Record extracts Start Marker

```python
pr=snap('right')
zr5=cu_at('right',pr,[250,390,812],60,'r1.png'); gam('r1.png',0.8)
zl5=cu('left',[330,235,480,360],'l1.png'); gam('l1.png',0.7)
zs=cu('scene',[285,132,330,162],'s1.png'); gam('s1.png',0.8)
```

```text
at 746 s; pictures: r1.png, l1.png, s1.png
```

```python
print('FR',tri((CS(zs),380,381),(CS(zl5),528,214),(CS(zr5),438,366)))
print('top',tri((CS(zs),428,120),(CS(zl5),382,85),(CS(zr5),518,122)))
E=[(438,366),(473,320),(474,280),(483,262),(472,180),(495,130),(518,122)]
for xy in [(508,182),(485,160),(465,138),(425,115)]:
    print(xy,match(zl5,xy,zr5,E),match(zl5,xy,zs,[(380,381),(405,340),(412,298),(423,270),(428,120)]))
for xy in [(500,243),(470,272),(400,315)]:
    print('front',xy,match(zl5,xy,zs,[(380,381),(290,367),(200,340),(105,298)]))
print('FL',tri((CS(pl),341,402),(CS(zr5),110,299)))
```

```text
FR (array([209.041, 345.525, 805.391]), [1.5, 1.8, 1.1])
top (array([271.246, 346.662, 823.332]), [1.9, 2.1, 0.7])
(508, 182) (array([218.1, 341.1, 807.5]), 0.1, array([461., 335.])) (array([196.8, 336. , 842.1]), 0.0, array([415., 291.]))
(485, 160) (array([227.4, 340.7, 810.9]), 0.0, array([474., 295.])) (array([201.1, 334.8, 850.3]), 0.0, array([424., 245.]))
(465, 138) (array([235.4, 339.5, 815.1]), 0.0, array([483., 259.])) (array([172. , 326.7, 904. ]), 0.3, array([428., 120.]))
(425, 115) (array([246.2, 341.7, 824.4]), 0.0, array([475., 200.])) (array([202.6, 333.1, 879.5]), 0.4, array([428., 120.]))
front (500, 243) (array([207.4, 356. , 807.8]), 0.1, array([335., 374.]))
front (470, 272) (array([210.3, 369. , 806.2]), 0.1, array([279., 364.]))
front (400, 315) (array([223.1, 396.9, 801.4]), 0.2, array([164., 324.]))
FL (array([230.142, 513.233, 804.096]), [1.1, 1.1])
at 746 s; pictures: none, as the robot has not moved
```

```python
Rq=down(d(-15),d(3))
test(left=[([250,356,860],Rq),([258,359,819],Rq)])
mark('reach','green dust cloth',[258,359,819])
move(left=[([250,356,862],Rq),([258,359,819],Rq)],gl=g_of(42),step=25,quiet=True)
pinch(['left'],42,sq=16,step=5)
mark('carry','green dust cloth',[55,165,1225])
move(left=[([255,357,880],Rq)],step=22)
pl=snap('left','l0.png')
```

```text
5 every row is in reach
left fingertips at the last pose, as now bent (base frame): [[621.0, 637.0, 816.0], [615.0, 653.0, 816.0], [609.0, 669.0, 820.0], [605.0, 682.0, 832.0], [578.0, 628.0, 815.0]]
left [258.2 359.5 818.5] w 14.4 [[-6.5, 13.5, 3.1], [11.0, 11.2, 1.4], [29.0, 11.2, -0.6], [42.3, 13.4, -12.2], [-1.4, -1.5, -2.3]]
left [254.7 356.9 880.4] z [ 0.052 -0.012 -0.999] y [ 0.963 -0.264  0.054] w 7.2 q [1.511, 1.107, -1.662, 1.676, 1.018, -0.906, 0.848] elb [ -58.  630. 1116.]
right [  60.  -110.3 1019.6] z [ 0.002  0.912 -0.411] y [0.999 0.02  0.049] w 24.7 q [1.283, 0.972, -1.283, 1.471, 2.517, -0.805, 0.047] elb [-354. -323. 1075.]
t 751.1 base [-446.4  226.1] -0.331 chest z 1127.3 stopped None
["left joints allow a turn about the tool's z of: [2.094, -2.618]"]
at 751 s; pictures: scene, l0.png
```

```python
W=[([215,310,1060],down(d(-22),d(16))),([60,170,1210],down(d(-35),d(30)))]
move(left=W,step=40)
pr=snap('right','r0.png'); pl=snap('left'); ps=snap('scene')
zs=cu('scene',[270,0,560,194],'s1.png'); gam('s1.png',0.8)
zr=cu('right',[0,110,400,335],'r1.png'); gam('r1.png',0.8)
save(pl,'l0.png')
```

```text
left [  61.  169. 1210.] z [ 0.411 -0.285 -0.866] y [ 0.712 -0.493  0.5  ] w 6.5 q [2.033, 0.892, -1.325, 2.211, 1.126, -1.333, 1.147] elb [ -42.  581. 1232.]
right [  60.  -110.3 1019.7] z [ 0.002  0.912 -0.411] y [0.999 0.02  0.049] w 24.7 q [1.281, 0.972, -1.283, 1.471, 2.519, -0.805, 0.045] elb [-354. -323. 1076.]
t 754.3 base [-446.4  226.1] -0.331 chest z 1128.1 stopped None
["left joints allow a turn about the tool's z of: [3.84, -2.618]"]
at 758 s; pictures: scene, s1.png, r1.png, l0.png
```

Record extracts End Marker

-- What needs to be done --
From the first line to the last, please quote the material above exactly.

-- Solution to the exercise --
```python
pr=snap('right')
zr5=cu_at('right',pr,[250,390,812],60,'r1.png'); gam('r1.png',0.8)
zl5=cu('left',[330,235,480,360],'l1.png'); gam('l1.png',0.7)
zs=cu('scene',[285,132,330,162],'s1.png'); gam('s1.png',0.8)
```

```text
at 746 s; pictures: r1.png, l1.png, s1.png
```

```python
print('FR',tri((CS(zs),380,381),(CS(zl5),528,214),(CS(zr5),438,366)))
print('top',tri((CS(zs),428,120),(CS(zl5),382,85),(CS(zr5),518,122)))
E=[(438,366),(473,320),(474,280),(483,262),(472,180),(495,130),(518,122)]
for xy in [(508,182),(485,160),(465,138),(425,115)]:
    print(xy,match(zl5,xy,zr5,E),match(zl5,xy,zs,[(380,381),(405,340),(412,298),(423,270),(428,120)]))
for xy in [(500,243),(470,272),(400,315)]:
    print('front',xy,match(zl5,xy,zs,[(380,381),(290,367),(200,340),(105,298)]))
print('FL',tri((CS(pl),341,402),(CS(zr5),110,299)))
```

```text
FR (array([209.041, 345.525, 805.391]), [1.5, 1.8, 1.1])
top (array([271.246, 346.662, 823.332]), [1.9, 2.1, 0.7])
(508, 182) (array([218.1, 341.1, 807.5]), 0.1, array([461., 335.])) (array([196.8, 336. , 842.1]), 0.0, array([415., 291.]))
(485, 160) (array([227.4, 340.7, 810.9]), 0.0, array([474., 295.])) (array([201.1, 334.8, 850.3]), 0.0, array([424., 245.]))
(465, 138) (array([235.4, 339.5, 815.1]), 0.0, array([483., 259.])) (array([172. , 326.7, 904. ]), 0.3, array([428., 120.]))
(425, 115) (array([246.2, 341.7, 824.4]), 0.0, array([475., 200.])) (array([202.6, 333.1, 879.5]), 0.4, array([428., 120.]))
front (500, 243) (array([207.4, 356. , 807.8]), 0.1, array([335., 374.]))
front (470, 272) (array([210.3, 369. , 806.2]), 0.1, array([279., 364.]))
front (400, 315) (array([223.1, 396.9, 801.4]), 0.2, array([164., 324.]))
FL (array([230.142, 513.233, 804.096]), [1.1, 1.1])
at 746 s; pictures: none, as the robot has not moved
```

```python
Rq=down(d(-15),d(3))
test(left=[([250,356,860],Rq),([258,359,819],Rq)])
mark('reach','green dust cloth',[258,359,819])
move(left=[([250,356,862],Rq),([258,359,819],Rq)],gl=g_of(42),step=25,quiet=True)
pinch(['left'],42,sq=16,step=5)
mark('carry','green dust cloth',[55,165,1225])
move(left=[([255,357,880],Rq)],step=22)
pl=snap('left','l0.png')
```

```text
5 every row is in reach
left fingertips at the last pose, as now bent (base frame): [[621.0, 637.0, 816.0], [615.0, 653.0, 816.0], [609.0, 669.0, 820.0], [605.0, 682.0, 832.0], [578.0, 628.0, 815.0]]
left [258.2 359.5 818.5] w 14.4 [[-6.5, 13.5, 3.1], [11.0, 11.2, 1.4], [29.0, 11.2, -0.6], [42.3, 13.4, -12.2], [-1.4, -1.5, -2.3]]
left [254.7 356.9 880.4] z [ 0.052 -0.012 -0.999] y [ 0.963 -0.264  0.054] w 7.2 q [1.511, 1.107, -1.662, 1.676, 1.018, -0.906, 0.848] elb [ -58.  630. 1116.]
right [  60.  -110.3 1019.6] z [ 0.002  0.912 -0.411] y [0.999 0.02  0.049] w 24.7 q [1.283, 0.972, -1.283, 1.471, 2.517, -0.805, 0.047] elb [-354. -323. 1075.]
t 751.1 base [-446.4  226.1] -0.331 chest z 1127.3 stopped None
["left joints allow a turn about the tool's z of: [2.094, -2.618]"]
at 751 s; pictures: scene, l0.png
```

```python
W=[([215,310,1060],down(d(-22),d(16))),([60,170,1210],down(d(-35),d(30)))]
move(left=W,step=40)
pr=snap('right','r0.png'); pl=snap('left'); ps=snap('scene')
zs=cu('scene',[270,0,560,194],'s1.png'); gam('s1.png',0.8)
zr=cu('right',[0,110,400,335],'r1.png'); gam('r1.png',0.8)
save(pl,'l0.png')
```

```text
left [  61.  169. 1210.] z [ 0.411 -0.285 -0.866] y [ 0.712 -0.493  0.5  ] w 6.5 q [2.033, 0.892, -1.325, 2.211, 1.126, -1.333, 1.147] elb [ -42.  581. 1232.]
right [  60.  -110.3 1019.7] z [ 0.002  0.912 -0.411] y [0.999 0.02  0.049] w 24.7 q [1.281, 0.972, -1.283, 1.471, 2.519, -0.805, 0.045] elb [-354. -323. 1076.]
t 754.3 base [-446.4  226.1] -0.331 chest z 1128.1 stopped None
["left joints allow a turn about the tool's z of: [3.84, -2.618]"]
at 758 s; pictures: scene, s1.png, r1.png, l0.png
```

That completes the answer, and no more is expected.